Like the Beatles’ so-called White Album, the anthology ends with a rendition of John Lennon’s “Good Night,” which Ringo Starr sings in the original version. Featured here is a 1969 reading by vocalist Vera Lynn, who died just this past June at age 103. Lynn first achieved fame with her recordings and live performances during World War II, and you can hear the influence of her 1940 reading of “Goodnight, Children Everywhere” in Lennon’s song. Lynn’s sweet Beatles cover failed to chart, so as this album’s frequently fascinating liner notes explain, her producer Stephen James returned his focus to his other client: a piano player who’d recently decided to change his name to Elton John.
Also Noteworthy
R.B. Morris, Going Back to the Sky. R.B. Morris calls this a collection of “dusty old highway songs and stories that came from my early road trips out west. A couple written on the side of the road thumbing across the country and car rides, just you and a buddy bustin’ out for the high and wide, see how far you could get, see what’s out there.” You can sense the adventurousness in these solidly written numbers, which find his acoustic guitar and rich, self-assured vocals accompanied by a band that features acoustic guitar, pedal steel, mandolin, and violin.
The album makes it easy to see why Morris’s enthusiastic fans include such large talents as Lucinda Williams and Steve Earle. (The late John Prine, another admirer, signed Morris to his label, released his first album, and covered one of his songs.) Kudos to Bo Ramsey, who contributed much to many of Greg Brown’s classic albums and adds a lot here too, including electric guitar, coproduction (with Morris), and backing vocals.
Rob Williams, Weathering the Storm, Vol. 1. This fourth album from Virginia-based folk/rock singer/songwriter Rob Williams is melodic, well-sung, loaded with hooks, and beautifully produced by John Morand, who dresses the artist’s vocals with a rich, horn-spiced sonic landscape.
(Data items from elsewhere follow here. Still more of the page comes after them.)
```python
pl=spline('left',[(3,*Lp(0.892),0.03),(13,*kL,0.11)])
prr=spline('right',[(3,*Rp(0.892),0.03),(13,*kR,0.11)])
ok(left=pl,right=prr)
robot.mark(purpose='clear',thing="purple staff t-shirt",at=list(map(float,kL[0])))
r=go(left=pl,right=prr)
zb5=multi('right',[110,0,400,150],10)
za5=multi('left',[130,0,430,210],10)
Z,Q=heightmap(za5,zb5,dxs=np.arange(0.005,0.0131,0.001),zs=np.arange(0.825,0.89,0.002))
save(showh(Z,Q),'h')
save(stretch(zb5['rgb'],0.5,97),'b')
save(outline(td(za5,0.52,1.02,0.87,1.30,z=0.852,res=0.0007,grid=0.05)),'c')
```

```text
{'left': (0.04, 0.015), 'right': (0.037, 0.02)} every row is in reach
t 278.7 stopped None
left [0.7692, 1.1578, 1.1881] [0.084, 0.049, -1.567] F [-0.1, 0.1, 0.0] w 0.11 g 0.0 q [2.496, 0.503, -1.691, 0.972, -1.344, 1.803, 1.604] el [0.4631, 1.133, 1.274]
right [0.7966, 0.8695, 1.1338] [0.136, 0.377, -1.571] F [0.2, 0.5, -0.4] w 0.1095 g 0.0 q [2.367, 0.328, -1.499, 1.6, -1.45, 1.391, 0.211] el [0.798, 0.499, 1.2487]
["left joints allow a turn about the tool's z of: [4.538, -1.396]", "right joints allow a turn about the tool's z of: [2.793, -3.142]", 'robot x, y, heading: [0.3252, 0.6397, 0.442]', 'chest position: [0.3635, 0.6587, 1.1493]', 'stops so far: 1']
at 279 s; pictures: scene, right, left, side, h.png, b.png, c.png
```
What’s perhaps most responsible for the album’s success, though, are Williams’s lyrics, which colorfully limn moods and relationships.
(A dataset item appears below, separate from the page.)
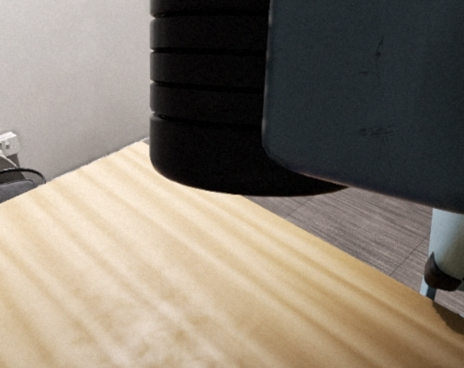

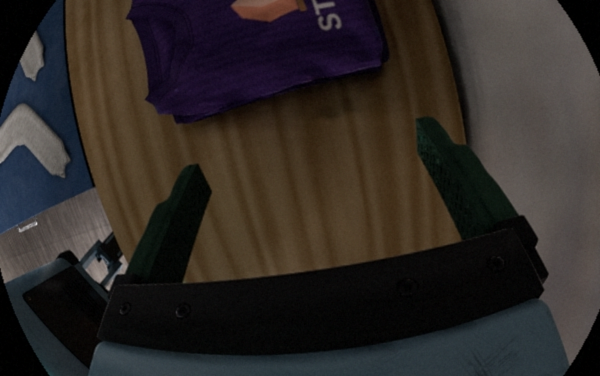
In the jazz-inflected “Ghostwriter (Justin and Rosie),” the singer chronicles a relationship’s rise and fall in just under six minutes. “A friend introduced me to Rosie when I was in grad school,” he begins, before evocatively describing the things that drew the couple together and the ones that made them drift apart. Another relationship song, “Long Distance,” concerns a man who is “deliberately unmarried” and “comes to town two times a year, but in the end he’s always goin’ home” and his on-and-off girlfriend, who finally tells her therapist, “I can’t do this anymore.”
Somehow, Williams manages to combine music that qualifies as ear candy with lyrics about lives that can be far from sweet.